New Drug Application on Track for LCFAOD A Rare Autosomal Recessive Disease

A recent article in the publication CheckOrphan announced encouraging results of a long term extension study sponsored by Ultragenyx involving UX007 (triheptanoin) in patients with long-chain fatty acid oxidation disorders (LC-FAOD).

About LCFAOD

Fatty acids are important components of dietary fats or triglycerides serving various purposes in the body. They are composed of carbon atom chains with hydrogen atoms that are joined at one end with an acid group attached to the other.

The fatty acids are responsible for building cell membrane structure, producing energy or forming nerve cells. Long-chain fatty acids contain over twenty carbon atoms.

LCFAODs are inherited conditions in which the body cannot convert long-chain fatty acids into energy. This malfunction may lead to glucose deficiency causing liver, muscle and heart disease. LCFAOD may begin at a very young age, in teenage years, or in adulthood. Patients with the disorder may experience severe energy deficiency that leads to complications such as:

  • Rhabdomyolysis (breakdown of muscle fibers into the blood)
  • Hypoglycemia (low blood sugar)
  • Hypotonia (decrease in muscle tone; weakness)
  • Cardiomyopathy (weakness of heart muscles)

Six genetic diseases are associated with LCFAOD disorders that affect several thousand people in the US. The common denominator in these disorders is a defective enzyme or it may also be enzymes that are missing entirely.

Due to the nature of this inherited disorder infants in the US are now screened for it routinely.

 About the Long Term Extension Study

The trial prior to the extension study, the Phase II trial (NCT01886378) was designed to analyze the safety and clinical effects of UX007 (triheptanoin). Subjects as young as six months were accepted into the study. After four weeks on their own therapy, the subjects began taking UX007 for approximately twenty-four weeks at which time the UX007 therapy was extended for another fifty-four weeks.
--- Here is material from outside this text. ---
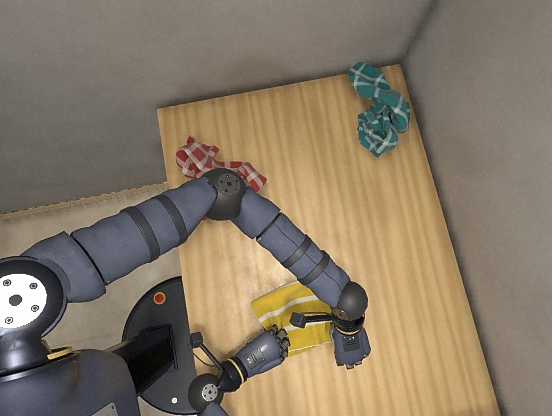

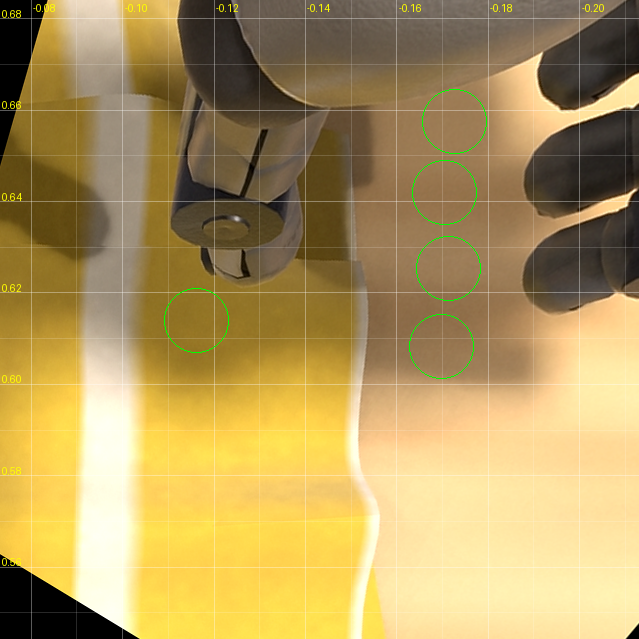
Patients who had participated in the Phase II Ultragenyx sponsored study were then moved into the extension study. As a result, these twenty-four patients received UX007 for seventy-eight weeks making a combined total of three years.

About the Results

The researchers analyzed the subjects over the entire treatment period. They found a reduction in hospital admissions (excluding emergency room visits) as well as a reduction in the duration and frequency of these events.

Examining a second group of twenty patients who had not received UX007 prior to the extension study showed a seventy percent decrease in hospital admissions as well as an eighty percent decrease in the duration of these events.

With regard to safety, the results of the long-term extension study were comparable to the results found in the Phase II study.

New Drug Application

Ultragenyx is on target to submit a New Drug Application in mid-2019 which will include findings from the following:

  • the long-term efficacy and safety extension study (75 patients)
  • the Phase II study of UX007 (29 patients)
  • Medical records from patients who received the drug through compassionate use (no suitable drugs available) (20 patients)
  • Data from expanded access (also compassionate use; severe or life-threatening disease)  (70 patients)
  • A study showing the effect of UX007 on cardiac function (32 patients)

The company feels confident that these findings will be a strong and positive component of its New Drug Application submission.